In November 2007, he was featured in the CNN Anderson Cooper 360 program on Dr. James Watson. He has served as a member of the external advisory board for the National Human Genome Center at Howard University. In January 2006, he became a member of the "New Genetics and the African Slave Trade" working group of the W.E.B. Du Bois Institute of Harvard University, chaired by professors Henry Louis Gates and Evelyn Hammonds. He has served as the chair of the Senior Advisory Board for the National Evolutionary Synthesis Center (NESCent) at Duke University. He is currently a member of the executive boards of the NSF Science and Technology Center: Biocomputational Evolution in Action (BEACON); NSF NRT: Integrative Bioinformatics for Investigating and Engineering Microbiomes; and NSF NNCI: Southeast Nanoinnovation Corridor. He is a former member of the board of the Evolution Institute. He was the Associate Editor for the 2nd Edition for the Encyclopedia of Race and Racism, GaleCengage published in 2013.

 

Since 2007, he has served on editorial board of Evolution: Education and Outreach, published by Springer-Verlag.

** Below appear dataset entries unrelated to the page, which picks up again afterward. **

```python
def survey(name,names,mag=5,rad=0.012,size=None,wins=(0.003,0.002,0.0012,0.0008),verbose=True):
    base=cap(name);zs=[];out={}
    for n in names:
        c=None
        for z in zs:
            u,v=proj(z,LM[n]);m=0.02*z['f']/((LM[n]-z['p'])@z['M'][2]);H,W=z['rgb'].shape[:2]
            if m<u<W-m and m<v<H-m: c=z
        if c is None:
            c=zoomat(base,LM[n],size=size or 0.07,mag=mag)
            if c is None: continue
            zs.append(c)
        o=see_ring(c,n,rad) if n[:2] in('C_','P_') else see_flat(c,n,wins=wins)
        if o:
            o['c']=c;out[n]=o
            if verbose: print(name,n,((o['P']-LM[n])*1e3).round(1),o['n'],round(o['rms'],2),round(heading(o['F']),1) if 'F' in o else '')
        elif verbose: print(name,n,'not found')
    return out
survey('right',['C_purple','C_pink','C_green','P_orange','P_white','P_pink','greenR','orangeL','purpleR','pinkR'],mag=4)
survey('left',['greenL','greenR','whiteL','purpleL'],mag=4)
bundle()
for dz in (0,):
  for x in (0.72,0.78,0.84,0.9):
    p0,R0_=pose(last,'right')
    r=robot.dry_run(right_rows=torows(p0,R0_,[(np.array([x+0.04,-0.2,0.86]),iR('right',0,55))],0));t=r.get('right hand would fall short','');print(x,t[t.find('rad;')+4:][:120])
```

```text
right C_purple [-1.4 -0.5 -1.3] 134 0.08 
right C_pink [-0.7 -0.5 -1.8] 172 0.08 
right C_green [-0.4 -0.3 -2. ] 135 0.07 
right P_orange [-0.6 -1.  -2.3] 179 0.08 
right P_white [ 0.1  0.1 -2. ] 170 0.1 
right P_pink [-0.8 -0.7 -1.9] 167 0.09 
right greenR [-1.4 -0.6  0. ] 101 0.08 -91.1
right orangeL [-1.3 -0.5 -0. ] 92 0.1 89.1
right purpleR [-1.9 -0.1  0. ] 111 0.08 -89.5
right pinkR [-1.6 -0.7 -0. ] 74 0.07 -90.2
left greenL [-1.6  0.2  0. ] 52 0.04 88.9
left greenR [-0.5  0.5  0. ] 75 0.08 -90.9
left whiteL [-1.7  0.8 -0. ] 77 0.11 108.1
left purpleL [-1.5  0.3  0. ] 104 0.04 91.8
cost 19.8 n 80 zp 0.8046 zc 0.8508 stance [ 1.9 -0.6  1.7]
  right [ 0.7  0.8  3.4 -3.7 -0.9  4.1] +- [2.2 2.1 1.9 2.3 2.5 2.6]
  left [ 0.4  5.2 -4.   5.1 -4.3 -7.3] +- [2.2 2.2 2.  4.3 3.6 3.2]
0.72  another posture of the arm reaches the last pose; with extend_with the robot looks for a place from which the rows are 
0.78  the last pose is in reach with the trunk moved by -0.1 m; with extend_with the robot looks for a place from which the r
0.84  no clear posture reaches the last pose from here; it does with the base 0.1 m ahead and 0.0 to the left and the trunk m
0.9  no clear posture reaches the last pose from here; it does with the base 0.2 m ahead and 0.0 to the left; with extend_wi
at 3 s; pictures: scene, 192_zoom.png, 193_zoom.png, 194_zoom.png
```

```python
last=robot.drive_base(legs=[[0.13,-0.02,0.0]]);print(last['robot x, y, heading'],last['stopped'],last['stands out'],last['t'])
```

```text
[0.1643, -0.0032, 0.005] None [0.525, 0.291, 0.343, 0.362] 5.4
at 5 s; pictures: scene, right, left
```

He has been an active participant in the struggle to protect and improve the teaching of science, particularly evolutionary biology in the public schools. He has been a leader in addressing the under representation of minorities in science careers, having directed successful programs in California and Arizona. He is a leading force in aiding underserved youth in Greensboro via the YMCA chess program. He is currently a member of the Racial Justice and Reconciliation Council of the Episcopal Diocese of North Carolina.